Q: If the investment bank with which I have a brokerage account filed for bankruptcy, would I still be able to get at my stocks, money markets, etc? Or would they be subject to a stay and hence my assets [made] illiquid or, even worse, [lost]? I have assets with a major foreign bank with a presence in the US. After seeing how close Bear Stearns came to bankruptcy, it's easy to conceive of a situation in which a foreign company doesn't get a federal or home government bailout.
J.N., via e-mail
A: If you have a brokerage account, your stocks, funds, and other such investments belong to you, not the broker, says Stephen Roberts, an attorney in Austin, Texas. A bankruptcy of a brokerage firm doesn't change this. So your assets are legally protected and your right to obtain your own assets should not be blocked by any bankruptcy.
As a practical matter, Mr. Roberts thinks it's a tougher question whether you can get immediate access to your assets if a brokerage firm fails. While you have the legal right to such access, the brokerage firm must be able to continue functioning.
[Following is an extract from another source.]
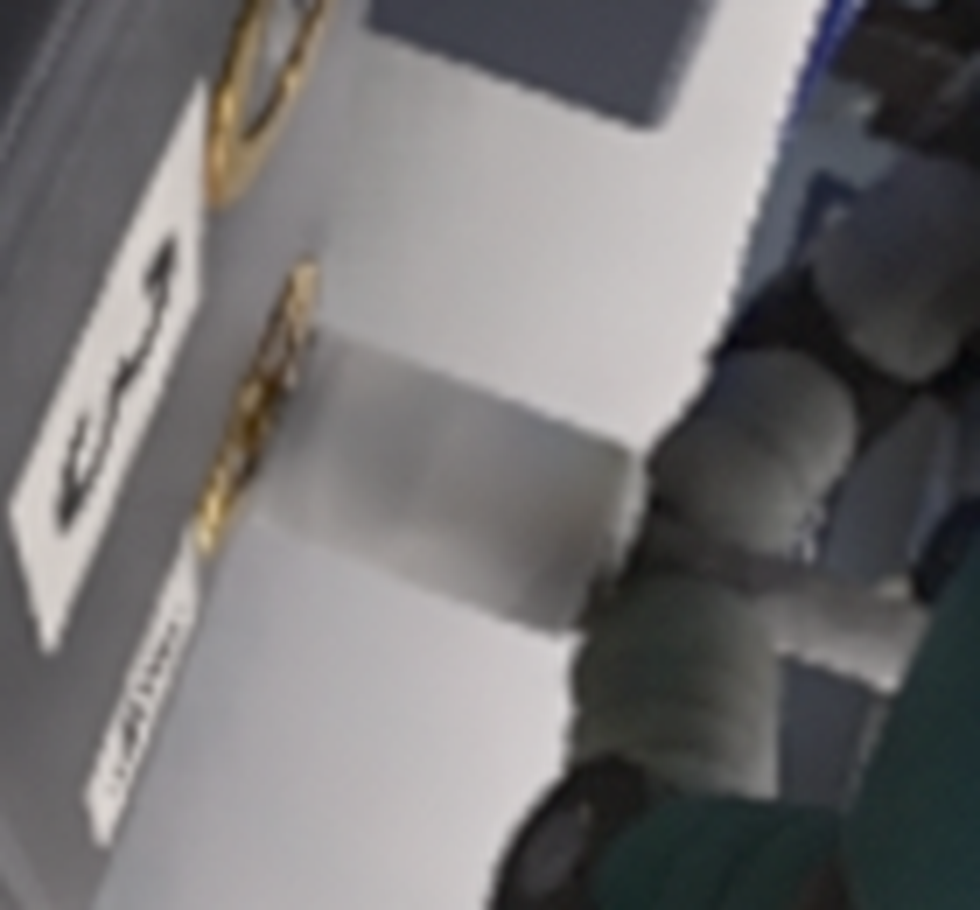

A major concern in the Bear Stearns meltdown was whether the firm could have continued to function and promptly respond to clients' needs in the midst of the possible chaos and confusion of a bankruptcy filing. Some were worried that this fear itself would cause customers to panic and demand that their assets be immediately transferred to other brokerage firm, exacerbating the problem and hastening the meltdown. In fact, Roberts says one reason the Fed intervened was to shore up customer confidence and avoid panic at other brokerage firms by people who share your concerns.
Q: I have the option of investing in a conventional 401(k) or a Roth 401(k). My wife also has a conventional 401(k). We both contribute the maximum to our 401(k)s and our Roth IRAs each year. Frequently we are limited by our income as to how much we can put into our IRAs. If I switch some or all of my contributions in my 401(k) to a Roth 401(k), it will likely reduce or eliminate our ability to invest in our Roth IRAs. What is the best strategy to maximize our after-tax retirement income?
P.M., via e-mail
A: Tax-free growth for the life of the Roth account is usually a bigger advantage than a tax deduction in this year only. But Ernest Hathaway, a certified financial planner in Midvale, Utah, sees your situation as unusual.
If, by changing your 401(k) contributions to the Roth option, you raise your income above the Roth IRA eligibility threshold (it starts to phase out at $159,000 married/joint for 2008), then you may be doing yourself more harm than good.
His recommendation: Estimate your 2008 income as closely as possible. Make as much of your 401(k) contributions to the Roth option as possible without pushing your income over the threshold. Then make the rest of your 401(k) contributions to the traditional tax-deductible side. And don't forget to fund your individual Roth IRA.